To what extent any of them knew what he had actually done is unknown, but street interviews with them over the years have shown over and again that they never know the facts about anything and don’t know that they don’t know.
Trump, of course, wants them to be uniformed, seeing that as a necessary pre-requisite to convincing them that the lies he tells are actually true. He has managed to convince 31% of all eligible voters to listen only to him and they elected him as a result.
But that was only because 29% of voters supported a third party candidate or didn’t bother to vote at all. Had they joined the 30% that voted for Kamala Harris, Trump would have lost.
Therein lies one of the most important facts amid everything that is happening. Trump seems to have taken over the country, but in truth he is supported by less than a third of the adult population. He looks stronger, and is claiming he was given a mandate the facts prove is another one of his lies.
At the moment, though, Trump’s actual power lies in his control of Republicans who control the Senate and House. Here is where we see that history does repeat itself. Hitler was able to combine the German presidency and chancellorship into one office, the Fuhrer, when the Nazi Party gained control of the Reichstag and Hitler controlled the Party.
That’s what autocrats do. They grab all the power they can and then roll over any opposition. Trump doesn’t have to be like Hitler to change America. All he needs are complaint Republicans in Congress.

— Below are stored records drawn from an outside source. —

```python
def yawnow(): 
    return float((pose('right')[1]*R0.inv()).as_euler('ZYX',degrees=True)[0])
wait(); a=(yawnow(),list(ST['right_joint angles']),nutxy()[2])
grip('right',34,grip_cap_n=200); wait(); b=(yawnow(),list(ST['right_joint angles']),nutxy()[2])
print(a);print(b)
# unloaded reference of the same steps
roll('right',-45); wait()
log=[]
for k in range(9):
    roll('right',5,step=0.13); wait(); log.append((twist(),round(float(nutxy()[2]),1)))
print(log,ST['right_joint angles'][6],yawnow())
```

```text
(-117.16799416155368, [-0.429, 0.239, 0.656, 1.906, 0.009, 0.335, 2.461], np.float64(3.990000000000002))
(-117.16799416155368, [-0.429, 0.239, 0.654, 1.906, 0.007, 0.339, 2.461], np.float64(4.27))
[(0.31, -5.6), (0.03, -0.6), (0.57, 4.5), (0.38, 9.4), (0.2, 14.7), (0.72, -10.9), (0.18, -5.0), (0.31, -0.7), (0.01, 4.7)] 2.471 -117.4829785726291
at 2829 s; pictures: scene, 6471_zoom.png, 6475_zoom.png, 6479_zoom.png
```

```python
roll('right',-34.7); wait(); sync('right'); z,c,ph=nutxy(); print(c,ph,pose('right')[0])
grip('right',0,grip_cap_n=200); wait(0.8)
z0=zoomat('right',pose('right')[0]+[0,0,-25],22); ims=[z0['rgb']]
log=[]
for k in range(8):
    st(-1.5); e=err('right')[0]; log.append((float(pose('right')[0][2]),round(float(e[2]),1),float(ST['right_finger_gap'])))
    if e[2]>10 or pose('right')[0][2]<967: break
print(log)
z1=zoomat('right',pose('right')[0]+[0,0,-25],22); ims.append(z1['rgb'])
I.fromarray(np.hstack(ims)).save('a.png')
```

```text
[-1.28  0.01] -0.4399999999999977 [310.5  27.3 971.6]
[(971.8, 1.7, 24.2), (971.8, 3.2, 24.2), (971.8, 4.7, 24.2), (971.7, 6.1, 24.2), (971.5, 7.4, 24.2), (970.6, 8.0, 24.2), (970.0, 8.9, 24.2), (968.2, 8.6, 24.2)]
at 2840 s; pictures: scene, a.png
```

This picture is a stark reminder that Senate and House elections are as important as the presidency. Had voters put Democrats in control of both the House and Senate, Trump would not be posing the threat he does now, most especially in putting people in his cabinet who are morally and professionally unfit for the position they will hold.
He would be creating chaos with his rhetoric and unilateral actions that faced legal challenges, but the threat to do permanent damage to our democracy and way of life would be reduced.
But we didn’t win, the Republicans did and they have shown they are perfectly willing to do whatever Trump wants them to.
Being a unitary executive, of course, fits who Trump is and has always been. The company he owns is small, basically a family business, because he wants complete control of it. That is what he wants to do with the country.
It is why he is drawn to dictators. He knows he can’t make himself a dictator, even on day one, but he can use the levers of power inherent in a unitary executive presidency to function as a de facto dictator.
That should alarm every American who wants the United States to continue being a government of the people, by the people, and for the people. Whether it will or not is in our hands.